However, the concept of linguistic justice is complicated by differing views over what language actually is and how it functions in different contexts. Culturally specific ontologies of language among Indigenous communities may challenge the Western assumption that language itself is an “autonomous medium of denotational code” (Hauck, 2022: 4) that can be separated from embodied contexts, suggesting that unfettered access to the tools of communication in the digital environment alone is insufficient for securing language justice. These conflicts remain particularly salient in the current environment, where nascent AI technologies have forced a conversation about the onto-epistemological status of texts generated by LMs (Bird, 2024; Zhang, et al., 2020).
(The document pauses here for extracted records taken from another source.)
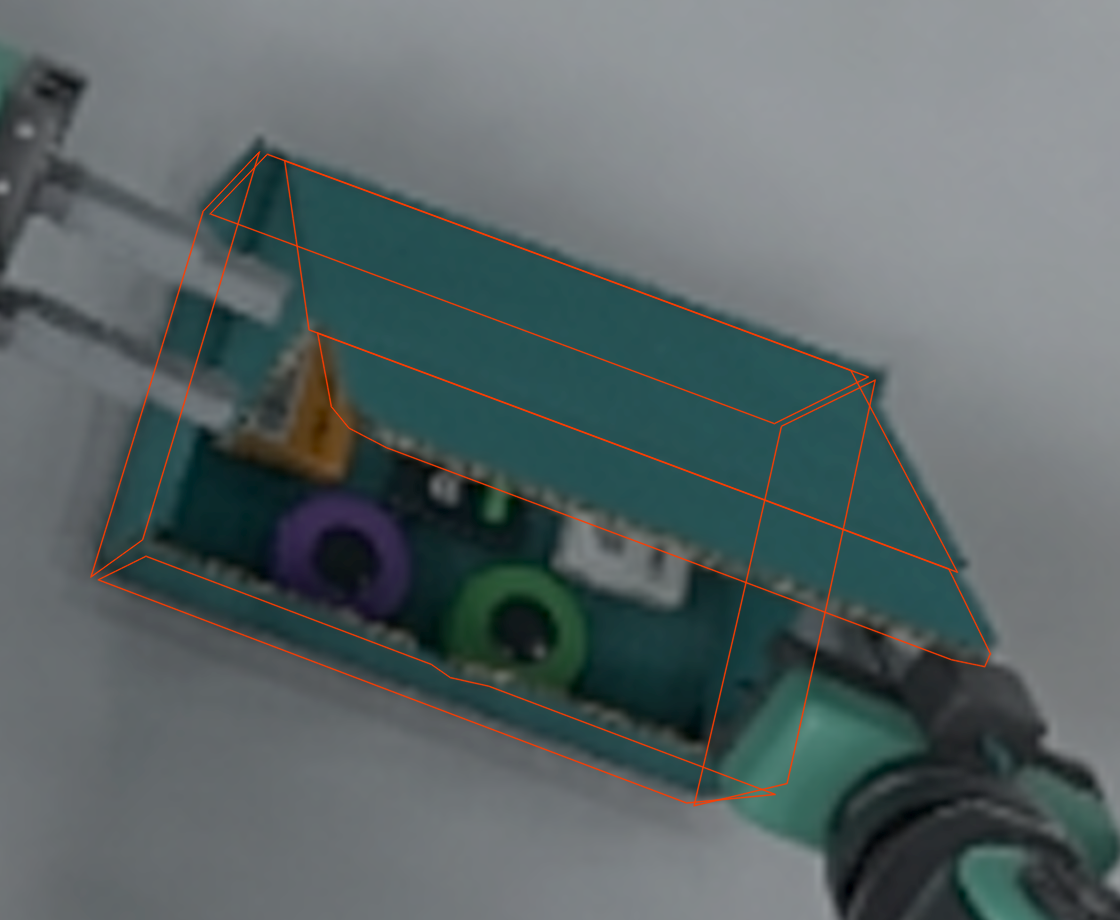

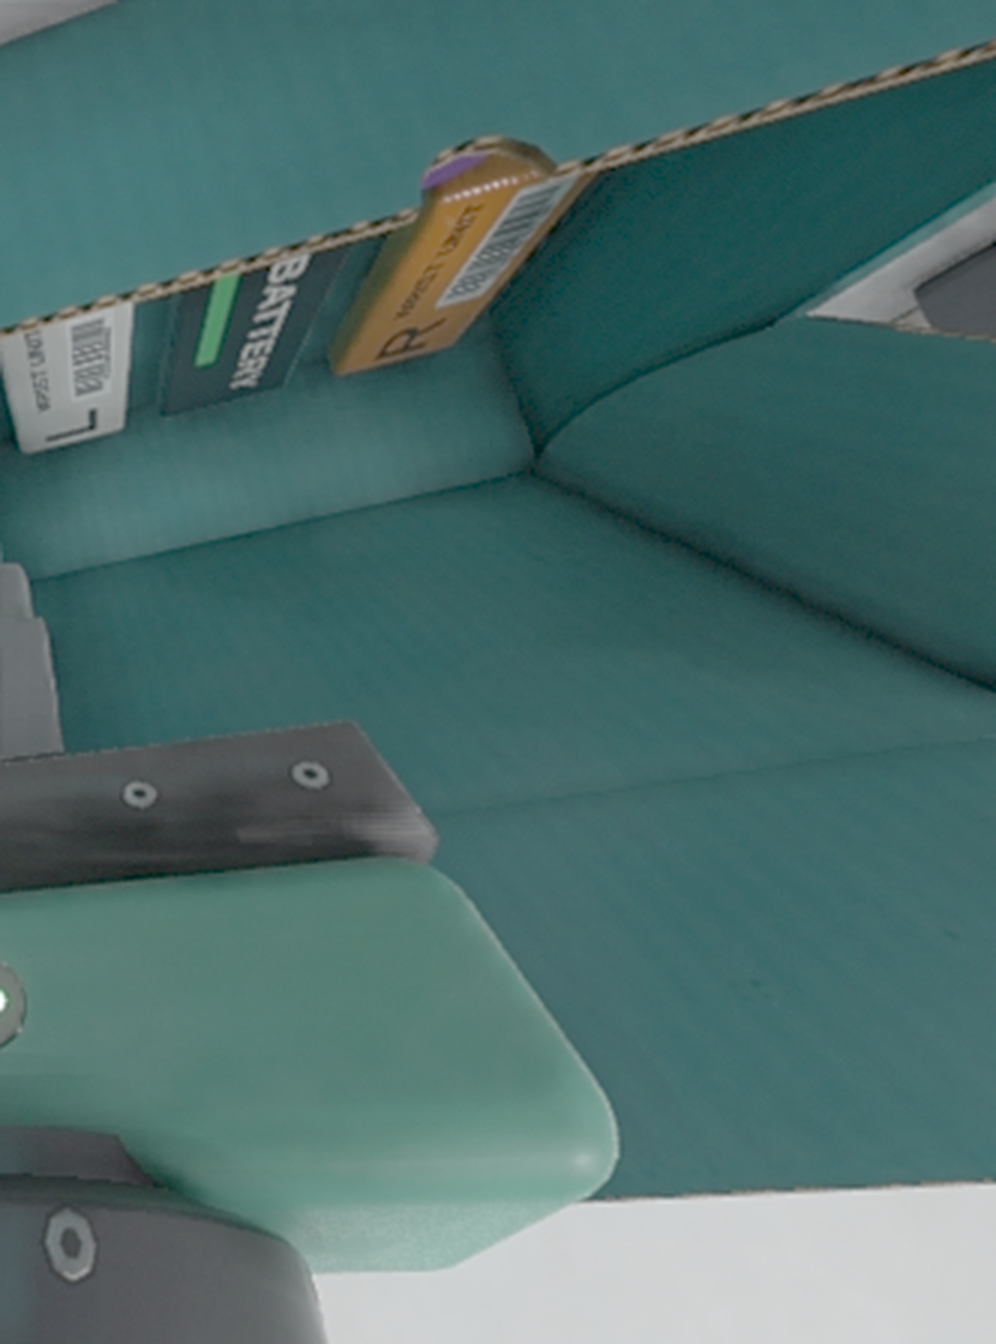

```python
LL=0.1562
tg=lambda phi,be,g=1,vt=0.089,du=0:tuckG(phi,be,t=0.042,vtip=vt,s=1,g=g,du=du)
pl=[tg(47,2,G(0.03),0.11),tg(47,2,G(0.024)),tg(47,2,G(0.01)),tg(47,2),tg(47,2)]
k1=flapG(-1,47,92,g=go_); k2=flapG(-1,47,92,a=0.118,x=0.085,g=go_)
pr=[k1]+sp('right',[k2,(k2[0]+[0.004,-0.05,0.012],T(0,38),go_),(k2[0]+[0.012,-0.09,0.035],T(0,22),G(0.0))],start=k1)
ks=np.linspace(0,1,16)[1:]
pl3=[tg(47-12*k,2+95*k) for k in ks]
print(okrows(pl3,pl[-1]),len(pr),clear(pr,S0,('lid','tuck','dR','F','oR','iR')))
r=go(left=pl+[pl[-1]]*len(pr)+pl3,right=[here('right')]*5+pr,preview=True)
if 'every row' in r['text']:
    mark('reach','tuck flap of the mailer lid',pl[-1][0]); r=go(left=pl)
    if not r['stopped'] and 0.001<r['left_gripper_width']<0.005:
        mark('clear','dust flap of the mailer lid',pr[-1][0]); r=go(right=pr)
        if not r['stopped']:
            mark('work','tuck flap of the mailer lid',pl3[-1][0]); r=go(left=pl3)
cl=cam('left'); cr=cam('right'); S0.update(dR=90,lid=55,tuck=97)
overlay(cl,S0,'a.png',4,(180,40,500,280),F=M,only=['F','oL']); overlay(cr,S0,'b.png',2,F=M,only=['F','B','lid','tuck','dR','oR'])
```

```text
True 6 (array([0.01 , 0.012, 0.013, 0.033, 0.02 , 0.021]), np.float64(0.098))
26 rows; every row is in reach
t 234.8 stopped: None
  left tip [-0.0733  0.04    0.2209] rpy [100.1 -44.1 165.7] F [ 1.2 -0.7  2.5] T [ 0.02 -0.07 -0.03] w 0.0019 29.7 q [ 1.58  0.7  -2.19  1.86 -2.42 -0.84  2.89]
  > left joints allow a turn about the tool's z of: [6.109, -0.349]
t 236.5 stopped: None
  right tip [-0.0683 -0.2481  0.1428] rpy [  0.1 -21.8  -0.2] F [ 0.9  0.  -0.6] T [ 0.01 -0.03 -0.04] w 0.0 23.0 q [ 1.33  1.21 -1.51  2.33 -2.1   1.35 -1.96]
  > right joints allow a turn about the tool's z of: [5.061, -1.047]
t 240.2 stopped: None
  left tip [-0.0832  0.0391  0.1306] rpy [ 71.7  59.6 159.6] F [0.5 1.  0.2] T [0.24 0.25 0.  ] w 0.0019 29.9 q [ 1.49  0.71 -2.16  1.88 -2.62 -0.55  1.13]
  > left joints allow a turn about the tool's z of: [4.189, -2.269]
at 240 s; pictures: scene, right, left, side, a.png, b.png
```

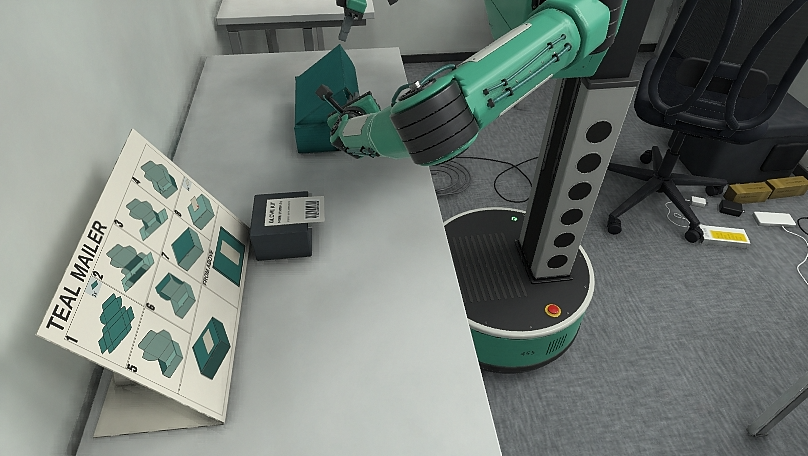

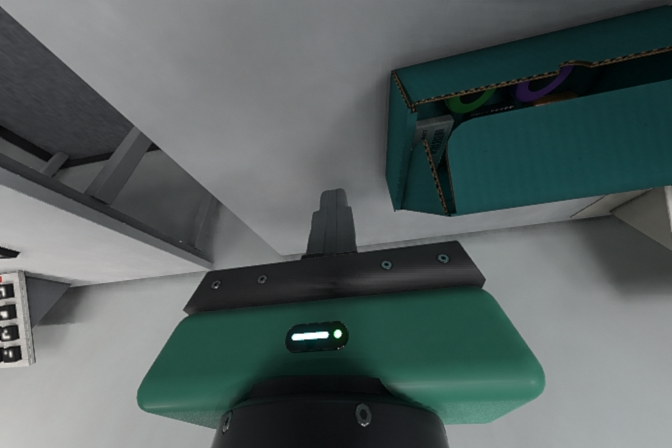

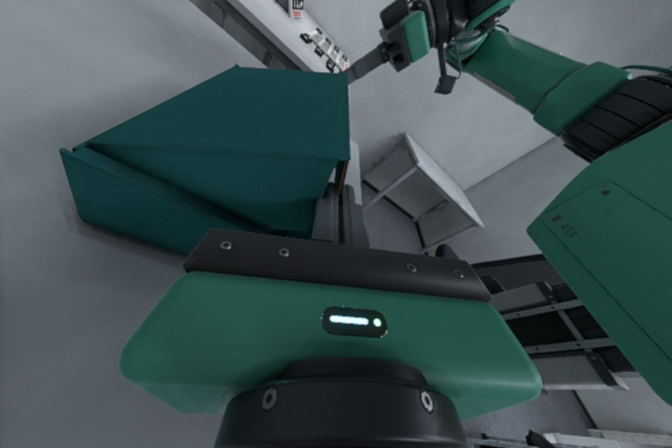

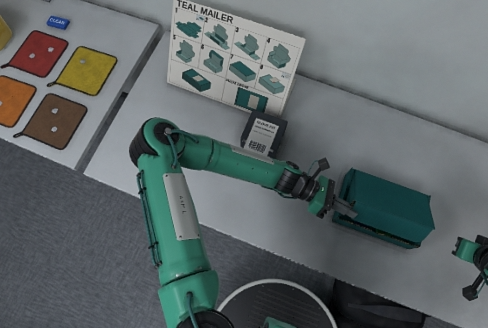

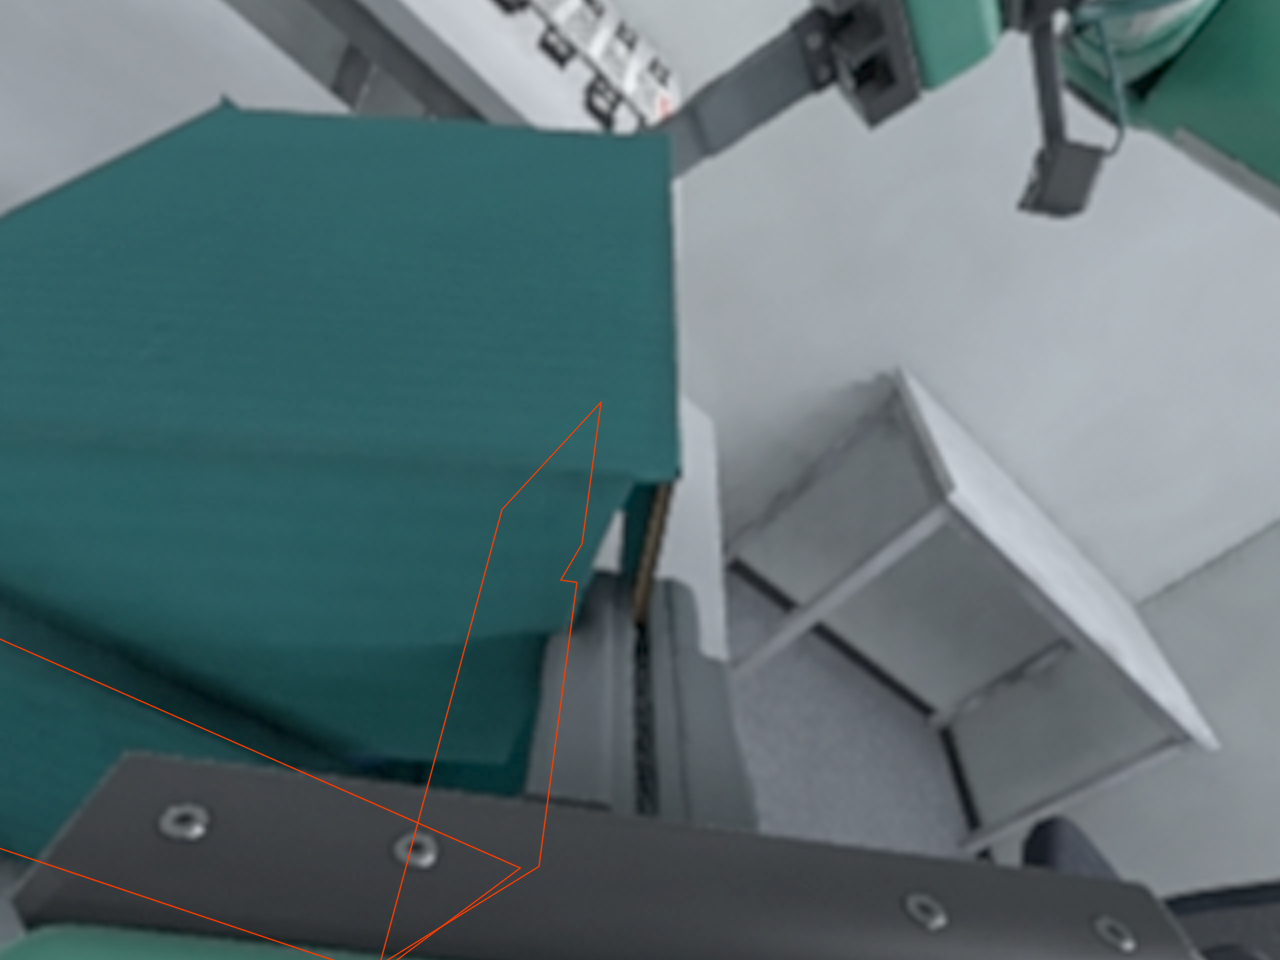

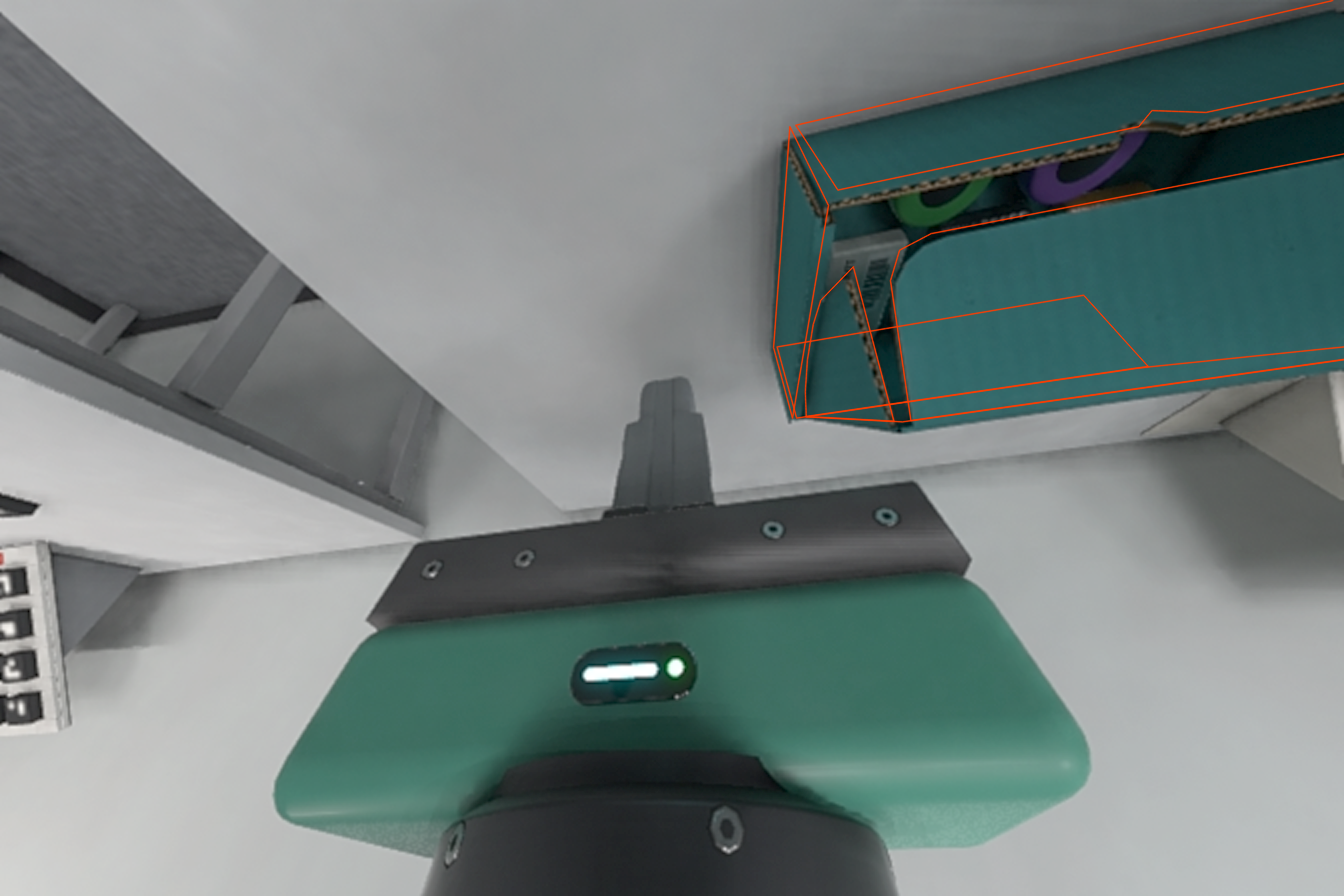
Positions on this debate range from Claude Shannon's—that language is inherently non-random and speakers have a tacit understanding of the statistical patterns found in their language, which they use to form sentences and communicate (i.e. humans themselves can be thought of as writing machines) (Gibson, 2023; Shannon, 1948), to the assertion that “text generated by an LM is not grounded in communicative intent, any model of the world, or any model of the reader's state of mind” and should, therefore, not be considered language at all (Bender et al., 2021: 616). These debates around language as a concept and a phenomenon are missing crucial perspectives from speakers of Indigenous languages with distinct positions on its onto-epistemological status (Bird, 2024). For example, traditional views among speakers of White Mountain Apache that the Apache language can only be learned through the practice of family relationships and activities (baking bread, chopping wood, etc.) has led to community conflict around the implementation of digital language revitalization efforts (Nevins, 2004). Yet recent research also “complicate[s] the bifurcation of digital and analogue materiality,” suggesting that these language ontologies are currently undergoing shifts as some communities develop “land-based cyber-pedagogies” around language learning (Caranto Morford and Ansloos, 2021: 302). There is no uniform onto-epistemology of language across distinct Indigenous communities around the globe, suggesting the need for further theory-building conducted in partnership.
Additionally, language justice as a concept is further complicated by cultural considerations around linguistic data, which may exist in tension with current trends toward open data and practices. Indigenous Data Sovereignty, the right of Indigenous communities and Nations to “govern data within Indigenous rights and human rights frameworks” (US Indigenous Data Sovereignty Network, n.d.), is an important related concept operationalized through the CARE Principles for Indigenous Data Governance. These principles draw attention to the inherent tension between the open data movement, with a “primarily focus on characteristics of data that will facilitate increased data sharing among entities while ignoring power differentials and historical contexts,” and Indigenous communities’ need to steward data for their own collective benefit (Research Data Alliance International Indigenous Data Sovereignty Interest Group, 2019). Viewed in this way, the harvesting, reusing, and/or distributing cultural heritage data, especially when removed from its original context, can be problematic (Eisenlohr, 2004). As a result, typical NLP practices such as web scraping may be perceived as exploitative and lacking in mutual benefit.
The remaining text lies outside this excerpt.